Junto con estos riesgos bien conocidos, la omnipresencia de los
teléfonos móviles presenta otras implicaciones cognitivas y educativas que
conviene analizar. En ocasiones se menciona la moda japonesa de los
hiquicomoris, adolescentes que se encierran en sus habitaciones y solo se
relacionan con el mundo a través de sus terminales de ordenador, como un
ejemplo extremo de los riesgos del abuso de las nuevas tecnologías. Convendría que
nos preguntáramos si la presencia masiva del móvil no nos convierte, a nosotros
y a nuestros hijos, en un nuevo tipo de hiquicomoris, capaces de salir de la
habitación, pero incapaces de interactuar con el mundo sin el filtro del
teclado virtual o la cámara de nuestro teléfono móvil.
En la etapa final de la infancia y durante la adolescencia, se
producen una serie de cambios fisiológicos y psicológicos claves en el
desarrollo personal. Buena parte de estos cambios se realizan a partir de un
proceso de aprendizaje que implica un nuevo modo de aprehender el mundo. El
desarrollo invita a interactuar de un modo nuevo con el entorno y con nuestros
semejantes. El niño se siente capaz de probar nuevas cosas, de renovar su interacción con el entorno, de intentar nuevos retos. Desde el incremento de
la autonomía personal a las primeras relaciones sentimentales, todo pide una
mayor implicación del sujeto, una mayor reflexión acerca de qué y el porqué de
las cosas.
Del mismo modo que jugador y espectador son papeles diferentes, actuar
pendiente de fotografiar lo hecho con un teléfono móvil distorsiona el modo de
actuar.

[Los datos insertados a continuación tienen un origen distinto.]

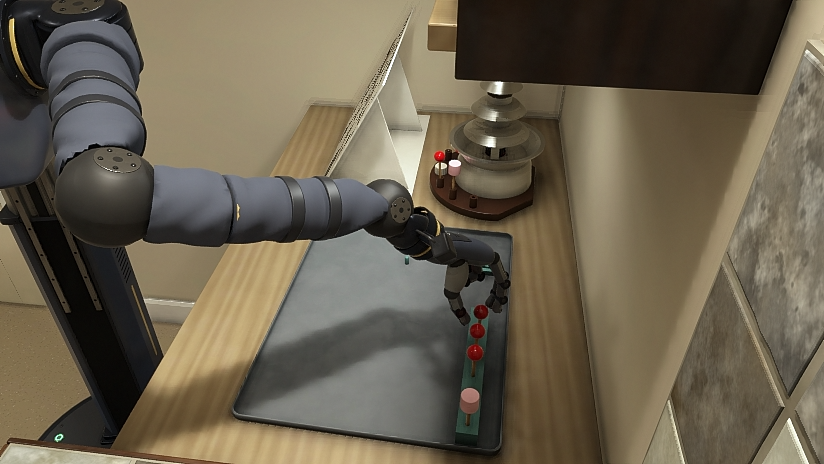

Los grandes reporteros gráficos señalan que la cámara
marca una distancia entre ellos y la realidad que retratan. Esta distancia, que
permite a un adulto realizar fotos en un campamento de refugiados o en una
tragedia ferroviaria, puede resultar negativa para menores que, en un momento
clave de su desarrollo, necesitan implicarse en sus experiencias, hablar con
sus semejantes. Las fotos de una visita al campo no pueden sustituir la
experiencia de subir a un árbol o acariciar a un animal; el intercambio de
mensajes breves no sustituye a una conversación; tener 5.000 amigos en las
redes sociales no elimina la sensación de soledad; un broma pesada recogida en
vídeo se despersonaliza y se diluye el malestar que puede haber causado; un
beso colgado en Facebook deja de ser magia entre dos para ser consumo de todos.

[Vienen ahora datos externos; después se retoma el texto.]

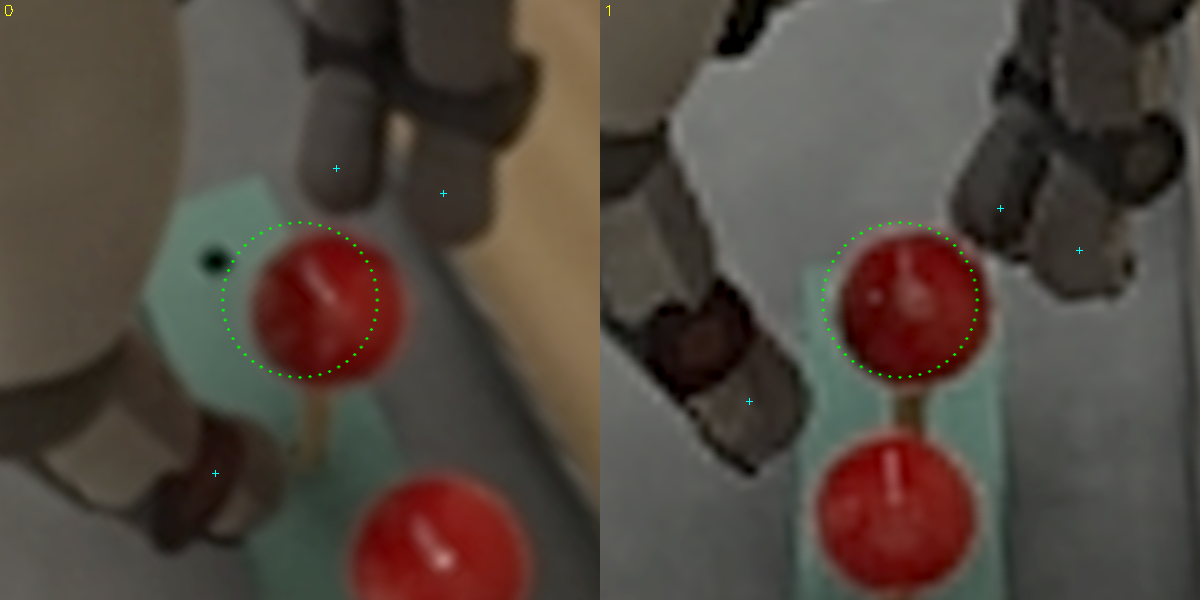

En Nueva York, ese gigantesco laboratorio humano, empiezan a ser
frecuentes las invitaciones a bodas o actos de todo tipo que explicitan la
prohibición de llevar móvil. Y en muchos restaurantes se ha puesto de moda un
juego que consiste en dejar los móviles en el centro de la mesa. El comensal
que no resiste la tentación y contesta una llamada o coge el móvil para
realizar una foto, debe pagar la cena. Parece oportuno que pensemos también en diseñar
espacios y horarios sin móvil para los menores. Porque no necesitan mirar el
mundo sino zambullirse en él.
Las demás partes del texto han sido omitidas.